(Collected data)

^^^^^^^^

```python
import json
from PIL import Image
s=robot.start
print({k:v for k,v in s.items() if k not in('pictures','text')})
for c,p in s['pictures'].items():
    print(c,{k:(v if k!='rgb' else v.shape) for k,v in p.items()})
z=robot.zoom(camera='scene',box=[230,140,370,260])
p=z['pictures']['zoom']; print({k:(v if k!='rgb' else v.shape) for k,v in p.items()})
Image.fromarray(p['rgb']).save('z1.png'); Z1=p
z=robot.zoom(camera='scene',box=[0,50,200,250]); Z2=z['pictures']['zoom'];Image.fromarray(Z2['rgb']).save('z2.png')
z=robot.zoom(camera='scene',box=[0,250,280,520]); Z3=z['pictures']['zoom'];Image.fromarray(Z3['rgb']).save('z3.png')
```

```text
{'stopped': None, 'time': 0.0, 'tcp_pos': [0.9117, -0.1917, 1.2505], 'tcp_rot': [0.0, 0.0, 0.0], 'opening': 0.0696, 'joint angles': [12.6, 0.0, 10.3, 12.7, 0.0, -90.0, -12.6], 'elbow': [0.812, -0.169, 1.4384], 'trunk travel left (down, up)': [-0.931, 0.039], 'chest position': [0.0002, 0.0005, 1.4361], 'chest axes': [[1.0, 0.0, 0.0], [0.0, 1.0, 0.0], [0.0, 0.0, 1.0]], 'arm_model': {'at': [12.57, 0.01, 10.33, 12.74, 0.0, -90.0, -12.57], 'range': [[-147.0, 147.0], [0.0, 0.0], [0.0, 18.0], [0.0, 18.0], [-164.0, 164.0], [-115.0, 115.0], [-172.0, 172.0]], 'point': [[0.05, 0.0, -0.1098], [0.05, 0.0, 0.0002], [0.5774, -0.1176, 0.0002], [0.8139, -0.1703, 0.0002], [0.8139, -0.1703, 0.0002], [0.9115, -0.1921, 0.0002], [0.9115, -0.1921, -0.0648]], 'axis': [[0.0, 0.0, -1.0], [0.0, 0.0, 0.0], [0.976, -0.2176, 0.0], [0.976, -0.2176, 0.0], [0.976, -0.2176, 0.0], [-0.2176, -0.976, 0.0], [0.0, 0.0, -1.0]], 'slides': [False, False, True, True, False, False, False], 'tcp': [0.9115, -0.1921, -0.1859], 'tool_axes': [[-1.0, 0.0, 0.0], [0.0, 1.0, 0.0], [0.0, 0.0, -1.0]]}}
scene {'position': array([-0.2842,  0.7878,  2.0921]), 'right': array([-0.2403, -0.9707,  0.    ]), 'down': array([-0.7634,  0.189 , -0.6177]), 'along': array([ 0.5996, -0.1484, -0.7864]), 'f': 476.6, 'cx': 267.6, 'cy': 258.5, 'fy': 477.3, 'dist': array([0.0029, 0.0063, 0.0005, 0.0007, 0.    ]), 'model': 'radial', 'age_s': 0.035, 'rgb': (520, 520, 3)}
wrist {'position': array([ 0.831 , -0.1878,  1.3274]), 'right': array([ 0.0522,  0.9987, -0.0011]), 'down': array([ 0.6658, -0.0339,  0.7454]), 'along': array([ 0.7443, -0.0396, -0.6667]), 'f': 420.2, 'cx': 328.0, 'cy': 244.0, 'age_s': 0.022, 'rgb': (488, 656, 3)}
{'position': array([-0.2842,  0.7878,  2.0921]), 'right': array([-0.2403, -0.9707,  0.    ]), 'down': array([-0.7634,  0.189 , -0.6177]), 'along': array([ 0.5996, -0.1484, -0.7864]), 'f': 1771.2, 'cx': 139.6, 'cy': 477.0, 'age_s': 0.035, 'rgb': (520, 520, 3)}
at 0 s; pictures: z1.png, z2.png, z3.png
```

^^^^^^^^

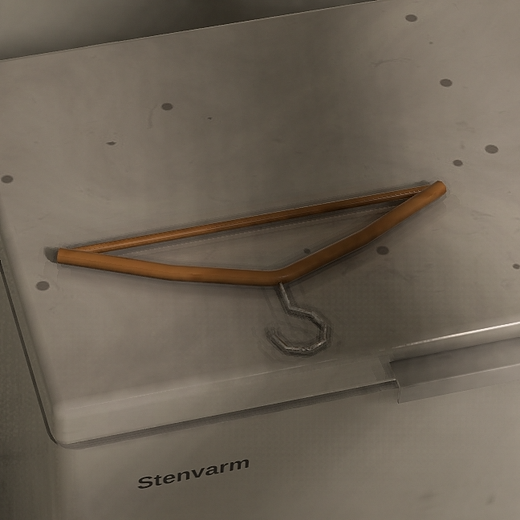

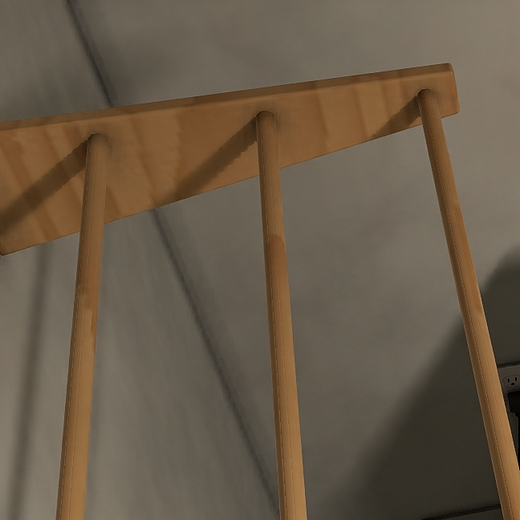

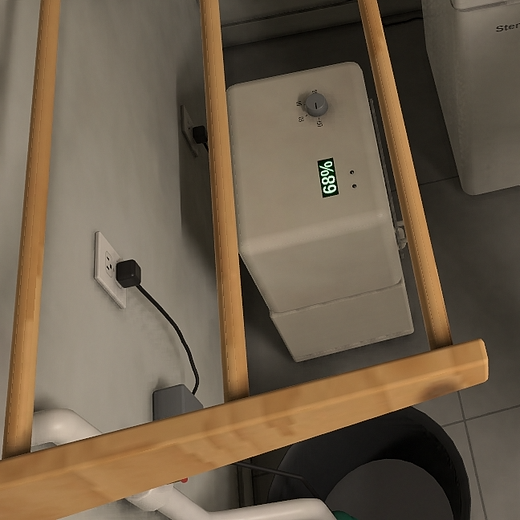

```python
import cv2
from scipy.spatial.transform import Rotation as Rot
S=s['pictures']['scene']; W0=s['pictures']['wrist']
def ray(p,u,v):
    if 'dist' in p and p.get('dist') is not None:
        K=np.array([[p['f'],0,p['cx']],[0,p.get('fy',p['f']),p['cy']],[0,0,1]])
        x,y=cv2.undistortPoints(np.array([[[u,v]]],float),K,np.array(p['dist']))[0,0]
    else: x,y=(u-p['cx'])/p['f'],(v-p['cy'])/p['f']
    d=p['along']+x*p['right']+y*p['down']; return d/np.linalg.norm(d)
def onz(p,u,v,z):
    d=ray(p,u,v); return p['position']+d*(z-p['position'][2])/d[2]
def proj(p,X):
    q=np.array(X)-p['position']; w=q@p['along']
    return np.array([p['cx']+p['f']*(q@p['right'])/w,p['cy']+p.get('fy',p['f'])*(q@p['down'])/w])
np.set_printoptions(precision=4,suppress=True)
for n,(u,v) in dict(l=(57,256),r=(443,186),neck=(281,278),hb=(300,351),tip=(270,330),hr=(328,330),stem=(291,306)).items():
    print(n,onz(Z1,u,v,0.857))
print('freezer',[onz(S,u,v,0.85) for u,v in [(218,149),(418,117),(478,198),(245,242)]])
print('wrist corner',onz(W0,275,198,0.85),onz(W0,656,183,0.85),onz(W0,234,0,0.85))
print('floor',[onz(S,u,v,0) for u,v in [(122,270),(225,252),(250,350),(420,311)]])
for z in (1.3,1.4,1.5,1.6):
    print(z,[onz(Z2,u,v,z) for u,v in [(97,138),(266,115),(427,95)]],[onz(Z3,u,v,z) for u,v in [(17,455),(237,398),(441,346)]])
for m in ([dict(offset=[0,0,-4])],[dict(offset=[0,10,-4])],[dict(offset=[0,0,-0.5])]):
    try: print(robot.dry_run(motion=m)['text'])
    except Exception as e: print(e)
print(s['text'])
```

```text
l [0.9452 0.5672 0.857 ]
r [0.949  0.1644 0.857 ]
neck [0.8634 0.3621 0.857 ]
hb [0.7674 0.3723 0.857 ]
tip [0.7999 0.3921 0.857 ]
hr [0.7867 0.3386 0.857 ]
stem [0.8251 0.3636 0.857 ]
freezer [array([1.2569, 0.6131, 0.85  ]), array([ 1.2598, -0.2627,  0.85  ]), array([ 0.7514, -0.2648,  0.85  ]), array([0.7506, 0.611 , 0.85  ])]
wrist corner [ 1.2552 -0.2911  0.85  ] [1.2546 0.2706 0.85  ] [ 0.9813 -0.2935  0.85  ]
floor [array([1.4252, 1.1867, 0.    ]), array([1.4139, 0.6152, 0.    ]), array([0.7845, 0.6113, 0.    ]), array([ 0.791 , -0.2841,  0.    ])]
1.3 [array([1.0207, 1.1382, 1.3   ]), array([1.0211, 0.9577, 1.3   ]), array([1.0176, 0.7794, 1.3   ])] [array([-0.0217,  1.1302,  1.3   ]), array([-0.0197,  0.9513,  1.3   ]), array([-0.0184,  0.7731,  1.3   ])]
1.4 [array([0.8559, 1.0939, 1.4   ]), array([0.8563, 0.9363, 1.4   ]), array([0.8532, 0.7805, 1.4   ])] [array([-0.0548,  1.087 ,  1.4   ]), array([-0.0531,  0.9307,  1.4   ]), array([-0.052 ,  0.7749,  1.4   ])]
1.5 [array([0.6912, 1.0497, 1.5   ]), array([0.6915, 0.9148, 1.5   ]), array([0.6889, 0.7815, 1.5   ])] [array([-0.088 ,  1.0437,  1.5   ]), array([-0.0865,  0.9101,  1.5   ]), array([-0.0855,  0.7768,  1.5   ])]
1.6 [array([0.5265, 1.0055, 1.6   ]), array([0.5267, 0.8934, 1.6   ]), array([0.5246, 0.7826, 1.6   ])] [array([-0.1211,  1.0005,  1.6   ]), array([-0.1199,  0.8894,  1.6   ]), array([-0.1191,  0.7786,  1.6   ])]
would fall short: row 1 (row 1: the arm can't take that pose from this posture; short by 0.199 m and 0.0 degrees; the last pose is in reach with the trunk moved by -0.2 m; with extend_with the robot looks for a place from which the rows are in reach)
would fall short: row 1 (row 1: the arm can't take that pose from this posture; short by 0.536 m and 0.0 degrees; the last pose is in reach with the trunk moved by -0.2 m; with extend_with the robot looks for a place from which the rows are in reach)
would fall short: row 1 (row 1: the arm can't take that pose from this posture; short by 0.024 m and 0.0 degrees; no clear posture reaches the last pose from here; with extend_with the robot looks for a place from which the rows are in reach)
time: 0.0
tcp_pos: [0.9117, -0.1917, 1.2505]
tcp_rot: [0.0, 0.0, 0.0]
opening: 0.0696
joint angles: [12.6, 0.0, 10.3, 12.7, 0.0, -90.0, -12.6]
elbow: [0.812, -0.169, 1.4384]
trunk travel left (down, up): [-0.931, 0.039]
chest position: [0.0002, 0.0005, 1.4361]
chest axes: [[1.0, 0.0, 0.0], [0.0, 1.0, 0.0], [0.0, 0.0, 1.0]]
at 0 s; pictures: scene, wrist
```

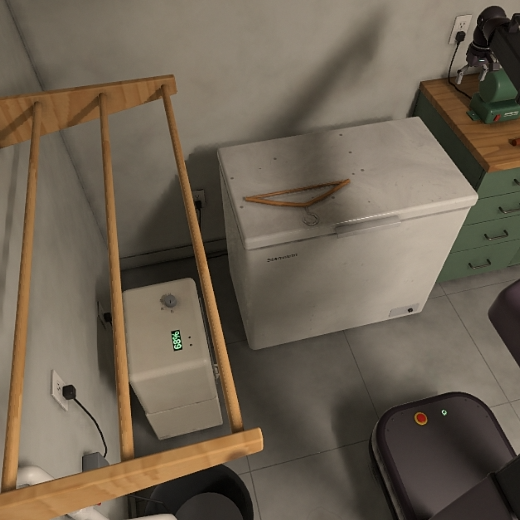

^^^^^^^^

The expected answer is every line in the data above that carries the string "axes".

{'stopped': None, 'time': 0.0, 'tcp_pos': [0.9117, -0.1917, 1.2505], 'tcp_rot': [0.0, 0.0, 0.0], 'opening': 0.0696, 'joint angles': [12.6, 0.0, 10.3, 12.7, 0.0, -90.0, -12.6], 'elbow': [0.812, -0.169, 1.4384], 'trunk travel left (down, up)': [-0.931, 0.039], 'chest position': [0.0002, 0.0005, 1.4361], 'chest axes': [[1.0, 0.0, 0.0], [0.0, 1.0, 0.0], [0.0, 0.0, 1.0]], 'arm_model': {'at': [12.57, 0.01, 10.33, 12.74, 0.0, -90.0, -12.57], 'range': [[-147.0, 147.0], [0.0, 0.0], [0.0, 18.0], [0.0, 18.0], [-164.0, 164.0], [-115.0, 115.0], [-172.0, 172.0]], 'point': [[0.05, 0.0, -0.1098], [0.05, 0.0, 0.0002], [0.5774, -0.1176, 0.0002], [0.8139, -0.1703, 0.0002], [0.8139, -0.1703, 0.0002], [0.9115, -0.1921, 0.0002], [0.9115, -0.1921, -0.0648]], 'axis': [[0.0, 0.0, -1.0], [0.0, 0.0, 0.0], [0.976, -0.2176, 0.0], [0.976, -0.2176, 0.0], [0.976, -0.2176, 0.0], [-0.2176, -0.976, 0.0], [0.0, 0.0, -1.0]], 'slides': [False, False, True, True, False, False, False], 'tcp': [0.9115, -0.1921, -0.1859], 'tool_axes': [[-1.0, 0.0, 0.0], [0.0, 1.0, 0.0], [0.0, 0.0, -1.0]]}}
chest axes: [[1.0, 0.0, 0.0], [0.0, 1.0, 0.0], [0.0, 0.0, 1.0]]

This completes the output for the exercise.